24. The respiratory ventilator of claim 21 , wherein the control wheel has a plurality of detents extending about the circumference of the control wheel, the respiratory ventilator further comprising: a detent lock being selectively engaged to a selected one of the detents to selectively lock the crank arm to the control wheel, the control wheel being rotationally fixed relative to the crank arm when the crank arm and control wheel are selectively locked together to prevent the effective crank arm length from being adjusted.

25. The respiratory ventilator of claim 21 , wherein the control wheel includes markings arrayed circumferentially about the control wheel, each marking corresponding to a specific tidal volume, the respiratory ventilator further comprising: an indicator adjacent to the control wheel, the selected tidal volume being selected when the indicator is positioned adjacent to a marking that corresponds to the selected tidal volume.

26. The respiratory ventilator of claim 16, further comprising a head attached to an end of the bellows, the head having a gas inlet check valve through which gas is drawn into the bellows by decompression of the bellows, the head having a gas outlet check valve through which gas from the bellows is delivered to a patient.

27. The respiratory ventilator of claim 26, further comprising a diaphragm attached to an end of the bellows that is opposite the head, the connecting rod being attached to the diaphragm and operably connected to the bellows through the diaphragm.

28. The respiratory ventilator of claim 27, further comprising: a support post for supporting each of the head, the bellows, and the diaphragm, the head being selectively attached to the support post; a clamp selectively attached to the support post; and at least one guide extending between the head and the clamp, the at least one guide at least partially surrounding at least one of the bellows and the diaphragm to help guide the reciprocating motion of the bellows along the axis of reciprocation.

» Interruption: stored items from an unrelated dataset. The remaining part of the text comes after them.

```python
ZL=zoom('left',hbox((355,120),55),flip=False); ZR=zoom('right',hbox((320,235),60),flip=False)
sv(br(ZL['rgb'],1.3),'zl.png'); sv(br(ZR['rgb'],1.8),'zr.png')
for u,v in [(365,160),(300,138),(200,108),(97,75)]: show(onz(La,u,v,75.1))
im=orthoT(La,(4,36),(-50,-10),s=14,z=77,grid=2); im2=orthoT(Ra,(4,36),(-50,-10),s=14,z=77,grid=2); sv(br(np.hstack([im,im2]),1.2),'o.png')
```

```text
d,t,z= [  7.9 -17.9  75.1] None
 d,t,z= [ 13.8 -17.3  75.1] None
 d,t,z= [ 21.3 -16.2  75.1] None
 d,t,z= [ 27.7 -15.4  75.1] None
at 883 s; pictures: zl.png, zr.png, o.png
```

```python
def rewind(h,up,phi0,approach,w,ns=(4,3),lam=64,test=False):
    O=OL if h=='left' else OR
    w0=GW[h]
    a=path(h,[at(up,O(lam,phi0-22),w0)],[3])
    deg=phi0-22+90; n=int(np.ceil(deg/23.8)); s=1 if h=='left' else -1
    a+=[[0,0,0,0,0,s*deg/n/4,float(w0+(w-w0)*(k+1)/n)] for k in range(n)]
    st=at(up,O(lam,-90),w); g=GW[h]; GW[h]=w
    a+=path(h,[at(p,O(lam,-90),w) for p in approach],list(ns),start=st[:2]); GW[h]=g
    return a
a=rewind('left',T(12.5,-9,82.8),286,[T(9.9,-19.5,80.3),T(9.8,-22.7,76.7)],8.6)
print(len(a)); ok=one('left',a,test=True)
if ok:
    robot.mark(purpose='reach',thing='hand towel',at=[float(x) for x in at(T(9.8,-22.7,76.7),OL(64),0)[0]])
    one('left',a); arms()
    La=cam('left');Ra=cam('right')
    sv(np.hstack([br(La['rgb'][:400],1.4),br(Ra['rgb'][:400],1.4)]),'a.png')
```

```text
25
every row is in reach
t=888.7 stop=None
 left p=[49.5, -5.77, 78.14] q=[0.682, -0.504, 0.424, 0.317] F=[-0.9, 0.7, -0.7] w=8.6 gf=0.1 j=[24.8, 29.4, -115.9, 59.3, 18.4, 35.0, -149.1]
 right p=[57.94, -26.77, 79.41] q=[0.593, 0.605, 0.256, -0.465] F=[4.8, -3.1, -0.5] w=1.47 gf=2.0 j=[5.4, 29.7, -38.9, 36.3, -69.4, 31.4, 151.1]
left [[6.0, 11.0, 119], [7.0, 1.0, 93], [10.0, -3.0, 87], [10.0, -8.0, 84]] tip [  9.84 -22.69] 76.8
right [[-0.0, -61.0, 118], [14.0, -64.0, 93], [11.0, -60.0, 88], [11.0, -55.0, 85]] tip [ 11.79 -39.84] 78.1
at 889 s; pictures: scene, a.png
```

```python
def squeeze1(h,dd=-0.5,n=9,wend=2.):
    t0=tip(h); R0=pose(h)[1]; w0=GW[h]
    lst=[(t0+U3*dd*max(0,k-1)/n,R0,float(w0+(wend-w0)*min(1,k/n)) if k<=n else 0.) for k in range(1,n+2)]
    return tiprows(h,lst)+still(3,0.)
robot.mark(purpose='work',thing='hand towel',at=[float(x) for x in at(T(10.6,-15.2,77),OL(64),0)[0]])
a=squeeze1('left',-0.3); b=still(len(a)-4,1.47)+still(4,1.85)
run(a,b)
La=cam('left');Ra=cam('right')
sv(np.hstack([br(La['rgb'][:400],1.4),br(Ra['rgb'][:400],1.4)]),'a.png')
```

29. The respiratory ventilator of claim 26, further comprising an adjustable pressure relief valve on the head for selecting a relief pressure in the ventilator, gas pressure during delivery of the selected tidal volume reaching the selected relief pressure responsively causing the pressure relief valve to open to release a portion of the gas pressure, a tidal volume less than the selected tidal volume being delivered to the patient upon opening of the pressure relief valve.

30. The respiratory ventilator of claim 29, wherein the pressure relief valve includes a thumbscrew with a thumbscrew head, a spring, a cap that is biased by the spring to close off an opening in the head that is in fluid communication with the bellows, and a pressure relief scale that corresponds to a biasing force of the spring, the thumbscrew being adjustable to the selected relief pressure by aligning a bottom of the thumbscrew head with the selected relief pressure on the scale, the gas pressure of the selected tidal volume reaching the selected relief pressure while being delivered to the patient responsively causing the pressure relief valve to open by urging the cap away from the opening against the bias of the spring.